What he does: Brett is the Executive Vice President and Chief Operating Officer for Sharp HealthCare in California. At Sharp he has direct accountability and oversight for the daily and strategic operations of Sharp's four acute care and three specialty hospitals, three medical groups, ambulatory and clinical service lines, and facilities management and development. His career spans nearly 30 years of health care management experience in a variety of operational, consulting, and executive leadership roles overseeing various hospital and medical clinic operations where he has been instrumental in leading growth strategies, large-scale capital investments, clinical integration and service area optimization, patient safety and performance improvement, and service line development.

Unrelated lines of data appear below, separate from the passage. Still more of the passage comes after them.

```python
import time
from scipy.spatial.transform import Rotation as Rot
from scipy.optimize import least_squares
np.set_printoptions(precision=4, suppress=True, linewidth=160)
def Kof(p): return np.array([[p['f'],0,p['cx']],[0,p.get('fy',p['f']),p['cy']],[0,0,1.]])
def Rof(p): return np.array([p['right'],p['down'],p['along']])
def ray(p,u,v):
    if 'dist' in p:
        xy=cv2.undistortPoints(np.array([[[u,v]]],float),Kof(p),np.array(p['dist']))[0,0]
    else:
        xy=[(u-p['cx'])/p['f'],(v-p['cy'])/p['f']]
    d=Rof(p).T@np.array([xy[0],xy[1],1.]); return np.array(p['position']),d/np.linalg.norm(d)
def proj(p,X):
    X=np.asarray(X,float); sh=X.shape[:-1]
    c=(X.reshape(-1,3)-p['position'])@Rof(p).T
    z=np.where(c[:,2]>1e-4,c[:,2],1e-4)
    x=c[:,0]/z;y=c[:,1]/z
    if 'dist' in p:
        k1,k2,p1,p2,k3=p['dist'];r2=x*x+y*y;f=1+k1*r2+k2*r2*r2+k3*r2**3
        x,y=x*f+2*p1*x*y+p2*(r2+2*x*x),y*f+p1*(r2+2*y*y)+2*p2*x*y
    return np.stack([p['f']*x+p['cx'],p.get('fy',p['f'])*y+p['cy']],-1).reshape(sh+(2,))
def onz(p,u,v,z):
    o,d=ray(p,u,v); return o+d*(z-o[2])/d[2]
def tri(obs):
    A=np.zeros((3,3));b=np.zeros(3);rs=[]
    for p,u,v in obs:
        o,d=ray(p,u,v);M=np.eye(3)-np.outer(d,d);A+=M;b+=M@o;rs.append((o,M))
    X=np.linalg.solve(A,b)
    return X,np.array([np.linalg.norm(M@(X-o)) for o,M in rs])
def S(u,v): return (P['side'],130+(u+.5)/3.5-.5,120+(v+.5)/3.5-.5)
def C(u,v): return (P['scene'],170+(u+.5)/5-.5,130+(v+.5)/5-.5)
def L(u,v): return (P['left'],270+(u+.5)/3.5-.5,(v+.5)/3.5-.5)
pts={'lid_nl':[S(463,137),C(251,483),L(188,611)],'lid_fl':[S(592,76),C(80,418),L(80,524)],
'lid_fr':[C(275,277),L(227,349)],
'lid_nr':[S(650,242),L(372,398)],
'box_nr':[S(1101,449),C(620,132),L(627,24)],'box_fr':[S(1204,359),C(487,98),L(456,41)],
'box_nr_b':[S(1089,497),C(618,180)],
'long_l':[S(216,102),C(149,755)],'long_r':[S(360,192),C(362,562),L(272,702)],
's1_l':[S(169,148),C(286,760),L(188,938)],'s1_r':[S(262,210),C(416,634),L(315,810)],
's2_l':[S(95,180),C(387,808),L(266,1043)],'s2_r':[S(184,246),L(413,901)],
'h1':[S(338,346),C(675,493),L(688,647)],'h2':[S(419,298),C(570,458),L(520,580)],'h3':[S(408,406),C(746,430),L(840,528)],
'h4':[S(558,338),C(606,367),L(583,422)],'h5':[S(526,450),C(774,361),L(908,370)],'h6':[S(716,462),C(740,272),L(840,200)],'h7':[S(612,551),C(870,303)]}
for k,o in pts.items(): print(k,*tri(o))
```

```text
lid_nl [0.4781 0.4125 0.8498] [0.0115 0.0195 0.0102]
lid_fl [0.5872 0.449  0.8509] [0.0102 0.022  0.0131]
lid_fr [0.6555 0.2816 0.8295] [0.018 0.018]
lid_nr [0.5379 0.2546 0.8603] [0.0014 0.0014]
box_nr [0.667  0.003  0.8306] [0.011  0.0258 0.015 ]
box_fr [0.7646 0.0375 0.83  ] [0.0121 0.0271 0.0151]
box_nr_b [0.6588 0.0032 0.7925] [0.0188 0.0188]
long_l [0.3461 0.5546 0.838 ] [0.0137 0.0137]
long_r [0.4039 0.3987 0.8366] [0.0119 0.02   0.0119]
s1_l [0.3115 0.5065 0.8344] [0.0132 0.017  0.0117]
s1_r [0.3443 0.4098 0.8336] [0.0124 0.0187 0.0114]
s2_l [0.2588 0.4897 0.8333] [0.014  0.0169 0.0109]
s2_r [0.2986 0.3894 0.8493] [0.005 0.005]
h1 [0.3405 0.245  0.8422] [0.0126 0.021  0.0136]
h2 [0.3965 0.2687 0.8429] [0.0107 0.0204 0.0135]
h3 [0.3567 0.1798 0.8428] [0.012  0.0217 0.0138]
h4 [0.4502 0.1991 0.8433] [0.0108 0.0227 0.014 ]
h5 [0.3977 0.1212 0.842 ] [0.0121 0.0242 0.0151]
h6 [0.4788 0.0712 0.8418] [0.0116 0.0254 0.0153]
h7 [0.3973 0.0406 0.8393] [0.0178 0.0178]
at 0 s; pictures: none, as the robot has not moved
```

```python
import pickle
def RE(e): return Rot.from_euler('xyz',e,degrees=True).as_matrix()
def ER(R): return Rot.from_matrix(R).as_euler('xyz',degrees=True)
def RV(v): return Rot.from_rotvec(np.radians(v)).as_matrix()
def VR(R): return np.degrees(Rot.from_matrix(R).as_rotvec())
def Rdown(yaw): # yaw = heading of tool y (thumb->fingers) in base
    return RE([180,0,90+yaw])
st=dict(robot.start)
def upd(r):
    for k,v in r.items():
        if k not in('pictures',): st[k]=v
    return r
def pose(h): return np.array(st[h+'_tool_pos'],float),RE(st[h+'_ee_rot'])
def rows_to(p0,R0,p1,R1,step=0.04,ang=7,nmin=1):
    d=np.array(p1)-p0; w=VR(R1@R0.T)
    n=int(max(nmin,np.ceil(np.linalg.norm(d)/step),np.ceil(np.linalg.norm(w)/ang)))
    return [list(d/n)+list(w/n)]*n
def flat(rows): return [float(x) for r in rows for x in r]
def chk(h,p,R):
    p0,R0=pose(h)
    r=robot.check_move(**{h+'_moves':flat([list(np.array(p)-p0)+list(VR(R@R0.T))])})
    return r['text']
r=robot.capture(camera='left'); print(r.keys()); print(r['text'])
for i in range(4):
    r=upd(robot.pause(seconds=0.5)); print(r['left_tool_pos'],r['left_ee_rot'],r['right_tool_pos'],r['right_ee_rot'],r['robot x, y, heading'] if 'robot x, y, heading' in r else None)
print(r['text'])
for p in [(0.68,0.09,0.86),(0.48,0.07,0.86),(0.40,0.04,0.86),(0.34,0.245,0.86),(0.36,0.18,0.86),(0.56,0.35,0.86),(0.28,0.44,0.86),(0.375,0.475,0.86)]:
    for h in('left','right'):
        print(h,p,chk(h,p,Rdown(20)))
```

On risk: "There's a lot of consistency with risk in health care over the years. As time has gone on the risks have changed and evolved and been added to as well. One of the lessons through COVID has certainly been the very real chance and issue and risk of multiple things happening at the same time, not just one big event. I think what's evolved around risk is the recognition that we need to have processes and people and policies and practice in place in order to deal with multiple catastrophes or multiple risks at the same time that can stress the organization in ways that probably haven't been experienced before … A flavor of some of the things we're looking at now at the top of the list is absolutely cybersecurity. It is something that continues to be critical in nature for all of us in health care and something that we cannot take our eye off any single day. The resources we've had to put into that, the people and the processes and the systems in order to assure that we are safe. We get hits every day, every single day, someone's trying to bad actor out there, trying to make something happen. Here in California we put the legislative risk pretty high up. It's not just on a state basis, but on a state basis here in California we have a very active legislature, and we put a lot of time and energy to monitor the things that they're working on. Make sure that we're taking a look at the impact so that we can communicate and educate our legislators. We spend a lot of time doing that … I've never seen something like this (workforce) in the past. The toll in terms of the physical, as well as mental toll, under all of us and folks just deciding this is not something I want to do any longer and changing the whole workforce perspective of working within health care. That is a massive risk for the entire industry. It's probably the one thing that I'm most concerned about, and most challenged by, about how do we respond to that and the moment so that we can assure that we have the workforce of the future, not just for today"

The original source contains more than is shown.